= Jazz Ost-West =

Jazz Ost-West was an international jazz festival in Germany, one of the oldest jazz festivals in Europe, founded in Nuremberg in 1966. By 1970 it was attracting over 10,000 people annually.

During the Cold War, the festival was first used as a meeting point between jazz musicians from the West and the Soviet unions, attracting numerous groups from the former Soviet Republic and Czechoslovakia. For a long time it was an opportunity for a German audience to learn about the latest developments not only in the U.S. but also in different parts of Europe and the former Soviet Union. In the 1990s however, the festival lost its importance with the end of the Cold War, and the last festival was performed in 2002.

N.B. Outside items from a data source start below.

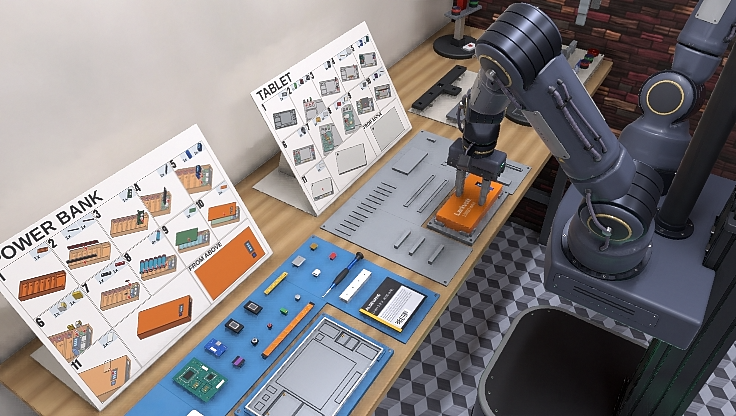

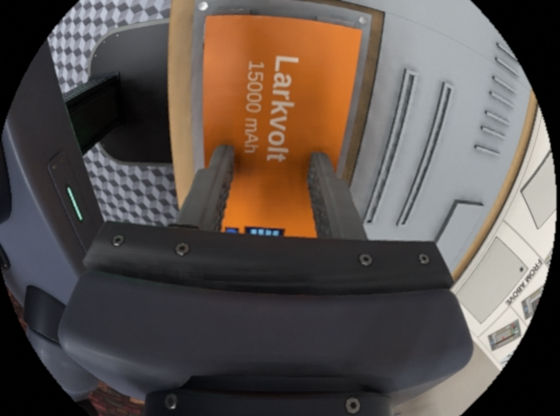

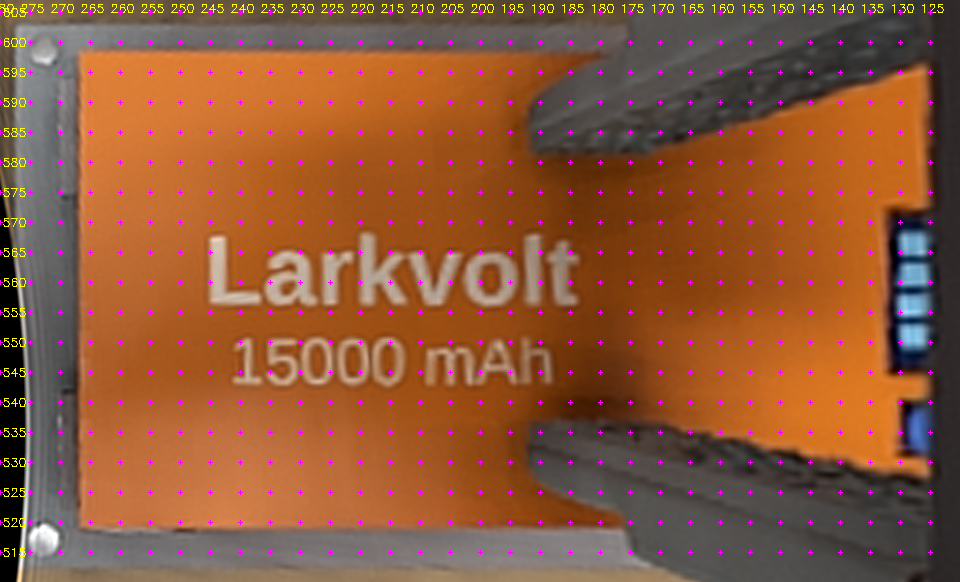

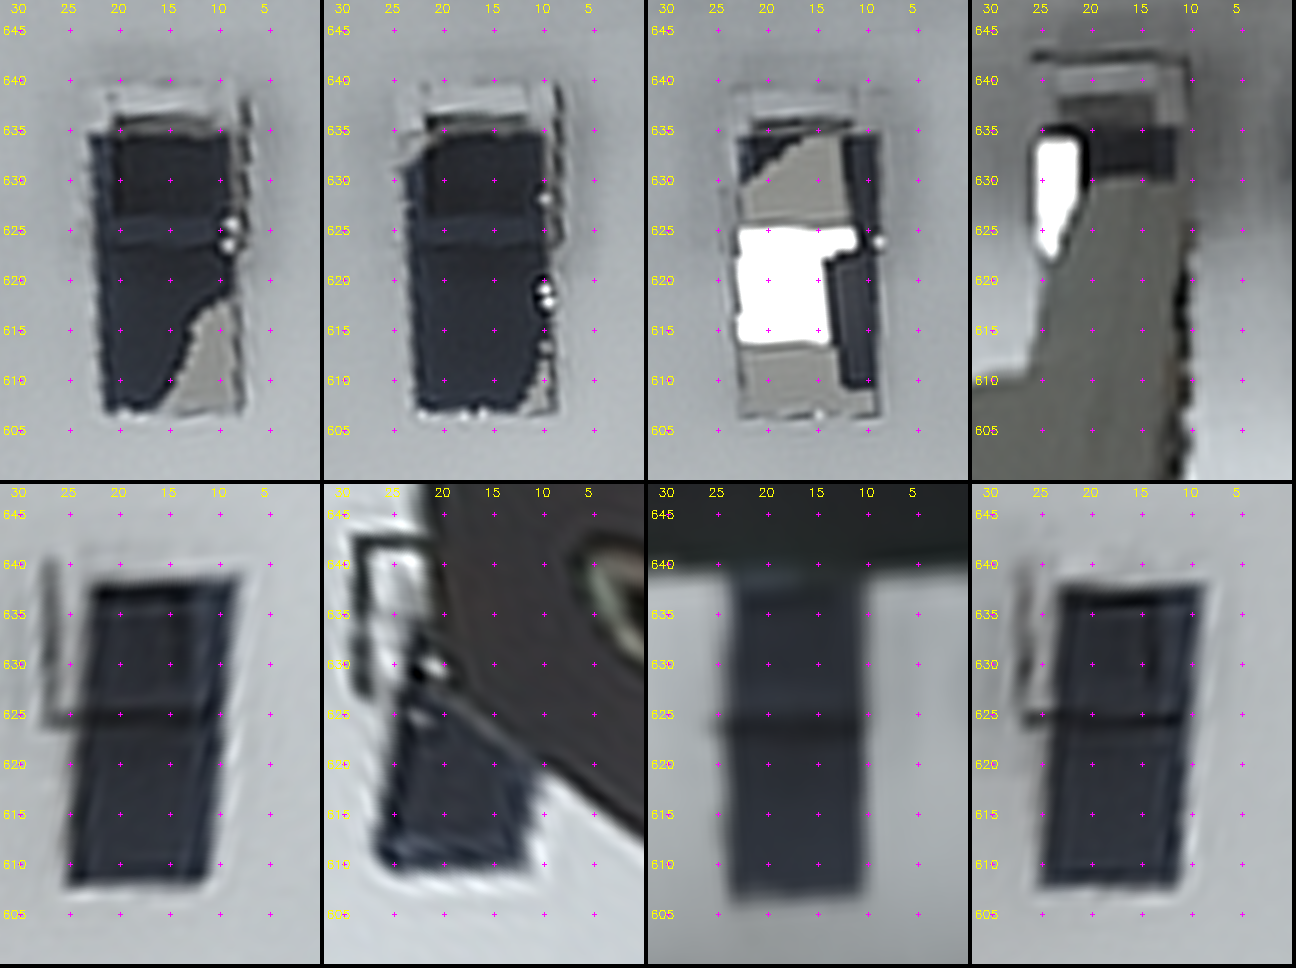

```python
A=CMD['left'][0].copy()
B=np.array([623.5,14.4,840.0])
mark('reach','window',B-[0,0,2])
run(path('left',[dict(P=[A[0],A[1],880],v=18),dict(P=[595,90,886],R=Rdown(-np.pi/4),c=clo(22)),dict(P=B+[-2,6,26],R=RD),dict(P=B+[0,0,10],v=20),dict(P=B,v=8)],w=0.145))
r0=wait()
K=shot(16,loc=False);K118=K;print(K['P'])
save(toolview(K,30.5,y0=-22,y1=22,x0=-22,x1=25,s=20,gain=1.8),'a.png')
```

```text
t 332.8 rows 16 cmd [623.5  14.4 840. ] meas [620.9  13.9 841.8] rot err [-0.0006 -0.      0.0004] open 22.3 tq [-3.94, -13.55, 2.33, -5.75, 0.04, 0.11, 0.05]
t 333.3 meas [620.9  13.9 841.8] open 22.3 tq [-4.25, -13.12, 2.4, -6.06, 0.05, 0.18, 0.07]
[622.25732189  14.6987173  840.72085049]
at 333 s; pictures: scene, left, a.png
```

Artists who performed at the festival include Aziza Mustafa Zadeh, Albert Mangelsdorff, Attila Zoller, Rolf Kühn, Klaus Doldinger, Zbigniew Namysłowski, Peter Herbolzheimer, Barbara Dennerlein, Dusko Goykovich and Kurt Edelhagen, Tomasz Stańko, Peter Brötzmann, Art Blakey, Sun Ra, Pharoah Sanders, Herbie Mann, Phil Woods, Archie Shepp, Abdullah Ibrahim, Keith Jarrett, Karin Krog, Cecil Taylor, Paul Motian, Egberto Gismonti, Adam Makowicz, Bobby McFerrin, German Clarinet Duo, Eddie Lockjaw Davis, McCoy Tyner, Charlie Mariano, Jasper van't Hof, Abbey Lincoln, Michel Petrucciani, John McLaughlin, Bill Frisell, Lou Donaldson, Milt Jackson, Trilok Gurtu, Jiří Stivín, Yōsuke Yamashita, Dewey Redman, Carla Bley, and Terje Rypdal.